Indeed, the EU referendum was everything they dreaded - a triumph for unreason, a basis for unsound policy, a threat to democratic principle and, potentially at least, a suppression of the rights of minorities. 

But at the very moment when our tradition of representative democracy should be protecting us, it seems that Parliament’s responsibilities have been radically reinterpreted. The Prime Minister has repeatedly asserted that “the British people have spoken” and that, even though she herself doubts its wisdom, their decision cannot be challenged. It has taken the intervention of the High Court to remind her of the role of a sovereign Parliament in the making of public policy.

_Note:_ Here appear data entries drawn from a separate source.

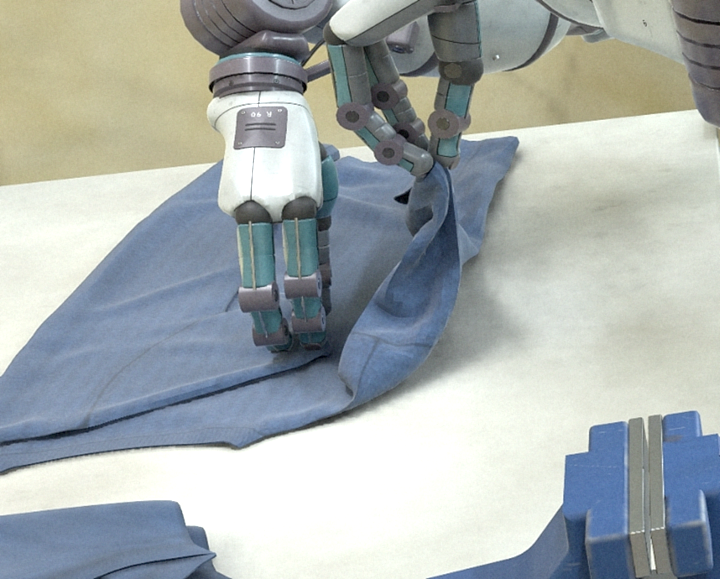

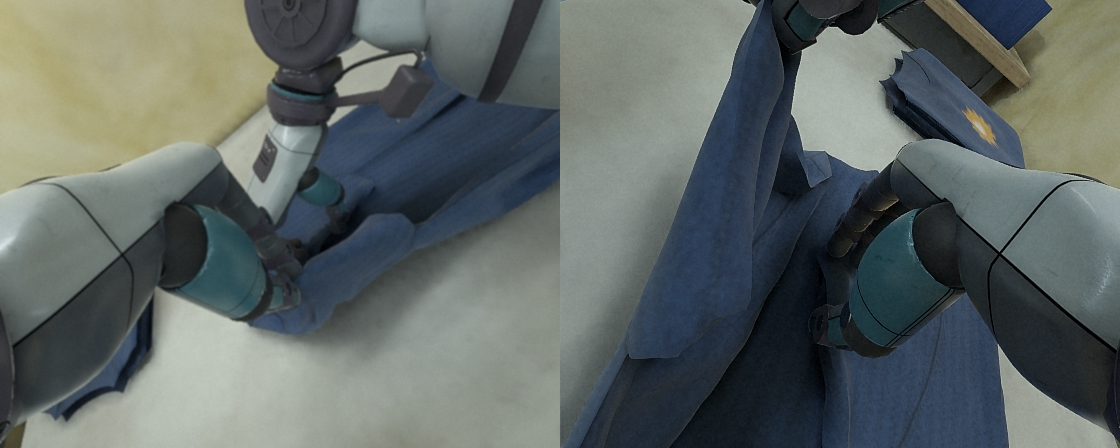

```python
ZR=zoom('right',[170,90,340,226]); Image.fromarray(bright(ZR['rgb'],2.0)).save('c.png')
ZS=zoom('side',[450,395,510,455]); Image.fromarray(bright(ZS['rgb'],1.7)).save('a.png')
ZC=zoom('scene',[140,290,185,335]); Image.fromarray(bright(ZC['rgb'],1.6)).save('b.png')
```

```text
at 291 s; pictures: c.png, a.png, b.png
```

We know, if only because right-wing newspapers have identified them for us, who are the enemies of the people. But who are those "people” whose judgement the PM regards as sacrosanct? 

Are they “the whole nation” for which she has publicly pledged to govern – or the 37 per cent of the electorate which voted for Brexit? Must the overwhelming majority which did not now remain silent and unrepresented? And in such circumstances is democracy served or subverted?

Too many politicians, cowed by campaigners whose objectives they fear, bullied by press barons they despise and apparently indifferent to their own constitutional responsibilities, have set aside their own judgement of the public good and fooled themselves into believing that when the people speak, their will must be done whatever it is and whatever its consequences.

But ultimately there is no such thing as "the people", only an aggregation of groups and individuals with a plurality of beliefs, opinions and interests. Talking about them in the definite article obliterates those differences. Precisely because it is so definite, it is intolerant, oppressive and undemocratic.

Back from the brink

Now, more than ever, we need parties and politicians with the courage not just to listen to but also to lead public opinion, and to stand against it when they believe it wrong. 

More than ever, we need a media which acknowledges its responsibility to inform as well as to influence, and show a far greater commitment to the truth.

More than ever, we the people should recognise that a strong and healthy democracy demands more of us than we seem prepared to give.

Democracies have come and gone – in ancient Greece and modern Europe. If ours is to prevail, we must both individually and collectively acknowledge our responsibilities as well as our rights and, critically, we must restore the importance of reason – and reasonableness – to the ways in which we deliberate, debate and decide.

As it is, we have already entered an age of unreason. Unless we come to our senses, it’s impossible to predict when or where it will end. 

Peter Bradley is director of Speakers’ Corner Trust and a former Labour MP.